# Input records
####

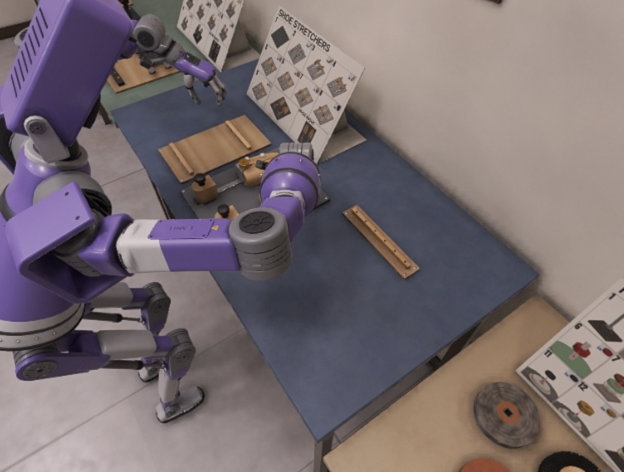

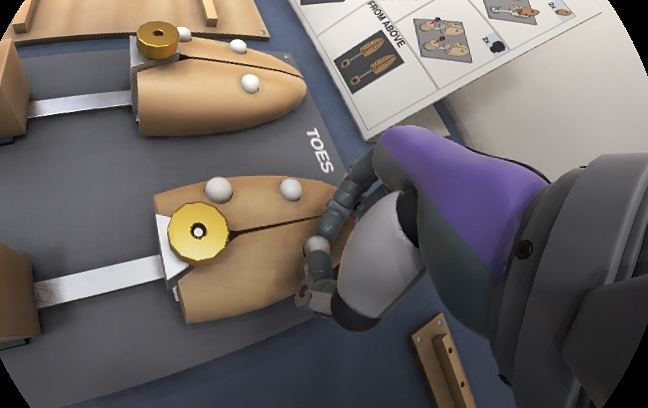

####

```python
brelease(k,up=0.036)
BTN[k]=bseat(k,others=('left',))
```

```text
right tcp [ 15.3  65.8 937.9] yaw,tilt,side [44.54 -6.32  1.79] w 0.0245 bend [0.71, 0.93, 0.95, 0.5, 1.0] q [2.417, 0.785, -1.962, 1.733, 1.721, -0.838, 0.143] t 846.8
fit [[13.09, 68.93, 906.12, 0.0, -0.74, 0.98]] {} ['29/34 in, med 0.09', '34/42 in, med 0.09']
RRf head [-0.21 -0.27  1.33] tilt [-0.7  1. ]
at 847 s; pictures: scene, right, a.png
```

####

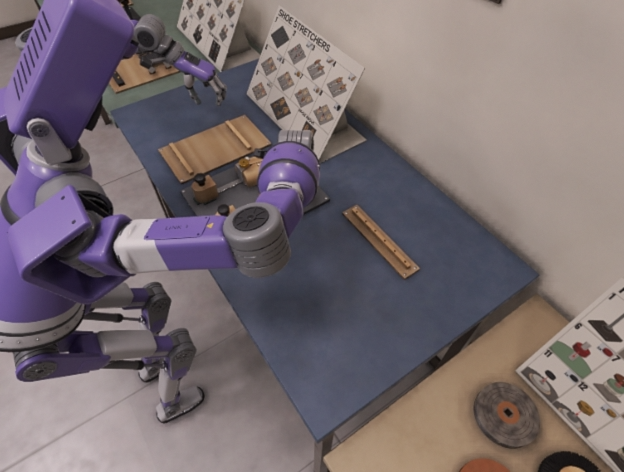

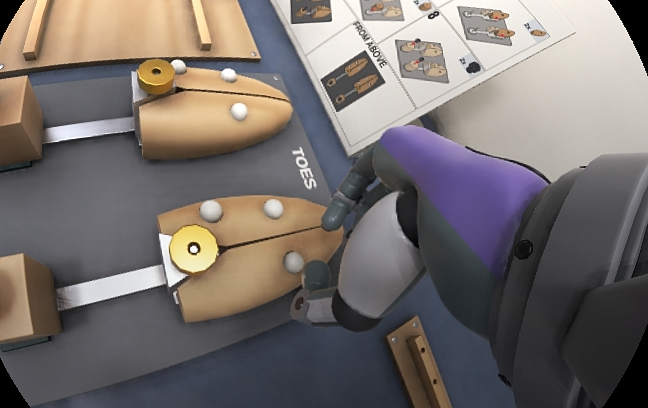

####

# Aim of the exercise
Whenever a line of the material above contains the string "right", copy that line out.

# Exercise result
right tcp [ 15.3  65.8 937.9] yaw,tilt,side [44.54 -6.32  1.79] w 0.0245 bend [0.71, 0.93, 0.95, 0.5, 1.0] q [2.417, 0.785, -1.962, 1.733, 1.721, -0.838, 0.143] t 846.8
at 847 s; pictures: scene, right, a.png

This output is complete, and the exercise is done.